En 2013, elle est encore là et suit le scénario surréaliste concocté par le gouvernement conservateur japonais qui lui permet d’annoncer que « la situation à Fukushima est sous contrôle ». Mensonge éhonté qui a pour but d’aider les autorités à décrocher les JO de 2020, à la stupeur générale de la population japonaise. Ces jeux Olympiques seront placés sous la bannière de la « Reconstruction et de la Résilience ». Las, un méchant virus met la planète à l’arrêt. Les JO sont reportés d’un an et se dérouleront à huis clos. Le coronavirus semble davantage effrayer les habitants peu enclins à accueillir la flamme olympique, remarque-t-elle, non sans malice.

Il lui suffit d’un coup de fil pour changer de braquet. Alissa Descotes-Toyosaki quitte l’archipel nippon et se rend au Niger parce qu’un ami touareg de longue date, l’appelle au secours. « Viens voir ce qui se passe chez moi, les animaux et les gens sont tous malades ». Alissa va couvrir la route de l’uranium et se frotter au passage au gouvernement français qui n’aime guère que des journalistes traînent leurs guêtres du côté de chez Areva. Et ne parlons pas de la mine chinoise, la China National Nuclear Corporation. Que des structures qui se trouvent sur les routes nomades de ses amis Touaregs.

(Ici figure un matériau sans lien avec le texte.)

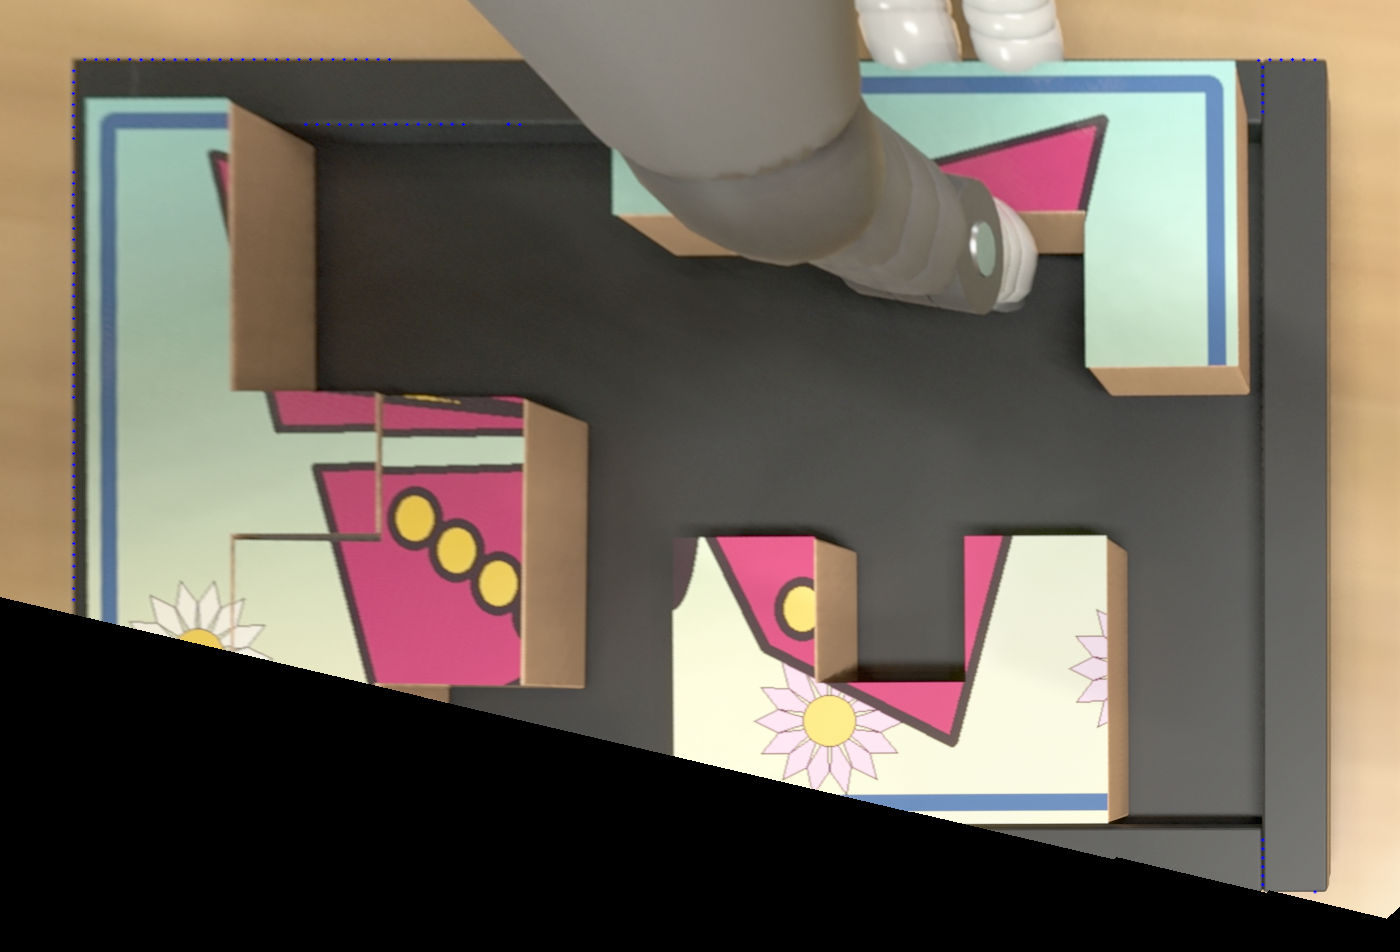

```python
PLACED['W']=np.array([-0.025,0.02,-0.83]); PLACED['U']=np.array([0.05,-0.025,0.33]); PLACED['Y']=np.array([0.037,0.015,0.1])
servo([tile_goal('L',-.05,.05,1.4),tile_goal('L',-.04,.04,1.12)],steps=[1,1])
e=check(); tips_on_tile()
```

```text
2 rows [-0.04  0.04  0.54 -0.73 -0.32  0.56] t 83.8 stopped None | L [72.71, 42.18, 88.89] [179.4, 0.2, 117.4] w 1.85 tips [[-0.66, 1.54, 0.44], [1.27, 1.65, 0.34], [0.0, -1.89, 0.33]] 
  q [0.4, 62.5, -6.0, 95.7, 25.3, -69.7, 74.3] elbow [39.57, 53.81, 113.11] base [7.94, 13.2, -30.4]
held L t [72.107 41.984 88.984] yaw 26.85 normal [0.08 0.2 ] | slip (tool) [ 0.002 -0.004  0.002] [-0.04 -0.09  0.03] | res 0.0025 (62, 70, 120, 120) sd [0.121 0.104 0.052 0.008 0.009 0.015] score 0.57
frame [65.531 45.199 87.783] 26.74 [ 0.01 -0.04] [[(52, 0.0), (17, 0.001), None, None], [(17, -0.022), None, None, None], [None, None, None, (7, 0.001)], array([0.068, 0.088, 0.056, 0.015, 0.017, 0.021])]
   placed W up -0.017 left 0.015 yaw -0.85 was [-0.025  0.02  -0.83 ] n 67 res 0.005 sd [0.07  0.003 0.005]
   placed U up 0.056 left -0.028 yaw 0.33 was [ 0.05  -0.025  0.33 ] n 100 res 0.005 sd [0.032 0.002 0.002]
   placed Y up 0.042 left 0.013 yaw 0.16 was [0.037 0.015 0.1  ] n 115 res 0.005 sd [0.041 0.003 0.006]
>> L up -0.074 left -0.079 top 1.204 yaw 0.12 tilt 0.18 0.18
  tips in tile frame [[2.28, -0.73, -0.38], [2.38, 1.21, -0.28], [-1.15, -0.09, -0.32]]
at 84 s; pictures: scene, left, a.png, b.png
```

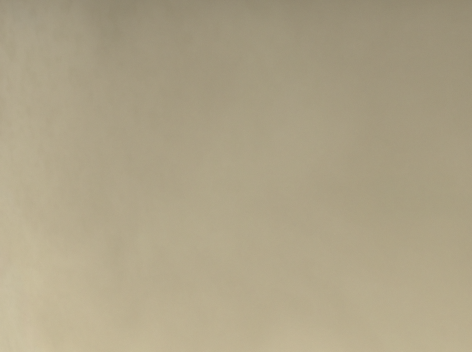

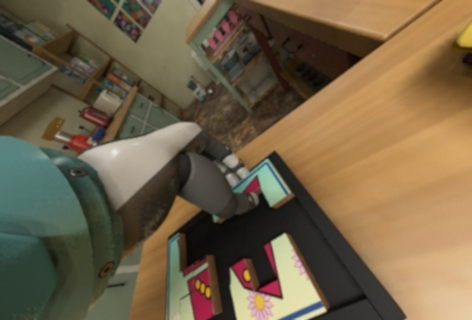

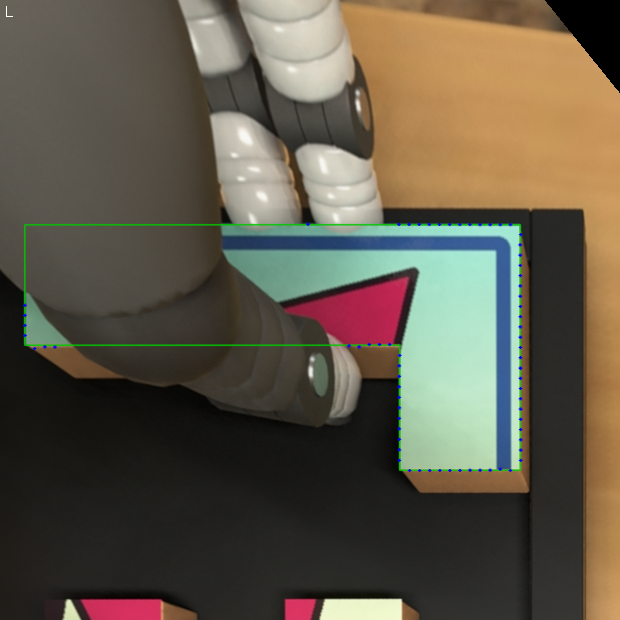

Le récit de cette reporter aventurière est intéressant à plus d’un titre. Les régions de prédilection qu’elle couvre ne font pas franchement la Une de la presse occidentale et quand on en parle, le narratif dominant est bien rodé. L’origine franco-japonaise d’Alissa Descotes-Toyosaki constitue un avantage. Il permet une autre lecture des événements. Souvent salutaire et parfois décevante. Lorsqu’une prise d’otages sanglante se déroule en Algérie où des citoyens japonais sont tués, sa double nationalité lui permet de constater que le Japon n’échappe malheureusement pas au discours dominant. De quoi rendre furieuse cette journaliste clairement militante. Ce qui la conduit au Mali après le départ des troupes françaises et l’arrivée du groupe paramilitaire Wagner. Elle n’a pas de programme, de budget ou de fixeur. Elle veut juste percer le black-out sur cette région où tout le monde sait et personne ne parle des massacres qui se déroulent à l’abri des regards. Un modèle  du genre pour les apprentis journalistes et photoreporters.

Sahara Rouge est incarné. Alissa Descotes-Toyosaki écrit à la première personne, explique sa démarche, et nous livre ses émotions. Par petites touches. Juste comme il faut. Histoire de nous rappeler que le métier de reporter est de parler des autres et d’expliquer le monde. Ce qu’elle fera le en personne le 10 mars au bar culturel du 61, à Paris.

Sahara Rouge de Alissa Descotes-Toyosaki, Éditions Payot Voyageurs, 240 pages, 20 euros.